Rail plan proposed for Heathrow

A passenger jet
A decision on Heathrow's expansion is due this month

The government is putting forward plans for an international rail interchange at Heathrow alongside its proposals for a third runway at the airport.

Transport Minister Lord Adonis told The Sunday Times the hub would enable more passengers to travel to Heathrow by train rather than by car.

The £4.5bn hub would also link London and the north of Britain with destinations on the continent.

Green campaigners said they supported it as an alternative to the runway.

Established plans

Lord Adonis said: "I think that it [the hub] is an attractive idea.

"It's vital that we have an integrated approach to planning new rail capacity and any new airport capacity that's also required."

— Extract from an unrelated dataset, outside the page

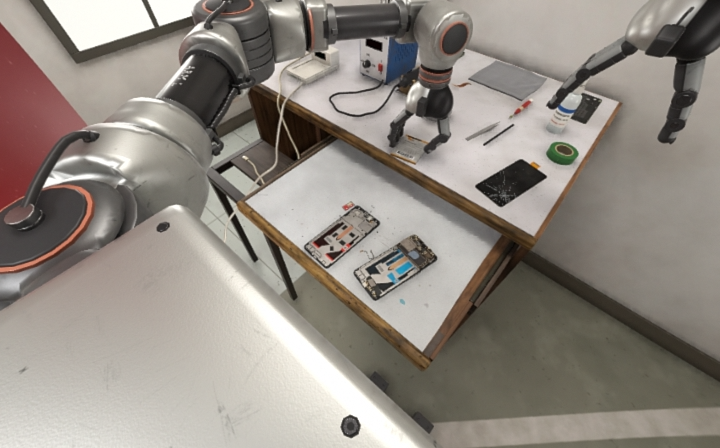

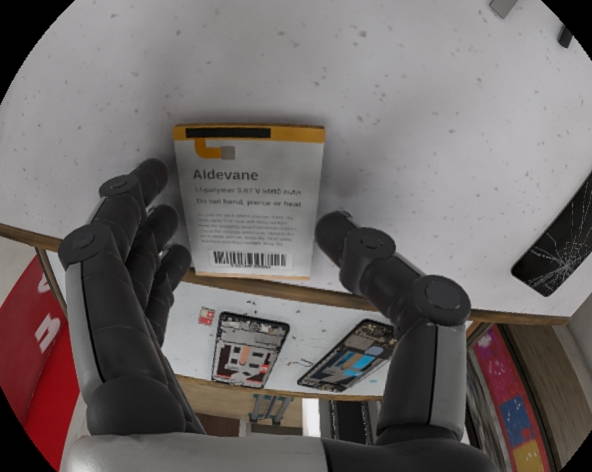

The rail link, which would run between London St Pancras and Birmingham, Manchester, and Leeds, with Heathrow linked in, was first proposed by the Tories last September as an alternative to a third runway.

Conservative transport spokeswoman Theresa Villiers said rail would cut Heathrow flights by 66,000 a year, 30% of the planned capacity of the third runway, eventually rising to 44% with a more extensive high speed rail network in the UK.

John Stewart, a campaigner against Heathrow expansion, said: "We do support high-speed rail as an alternative to a third runway but we do not think there is a market for both as they will both be going for short-haul passengers.

"It's either one or the other."

He added that the government had not consulted on the addition of the high speed rail line and that it was a "bolt-on to already established plans for a third runway" that he did not believe the government were serious about.

A government decision on Heathrow's expansion is due this month.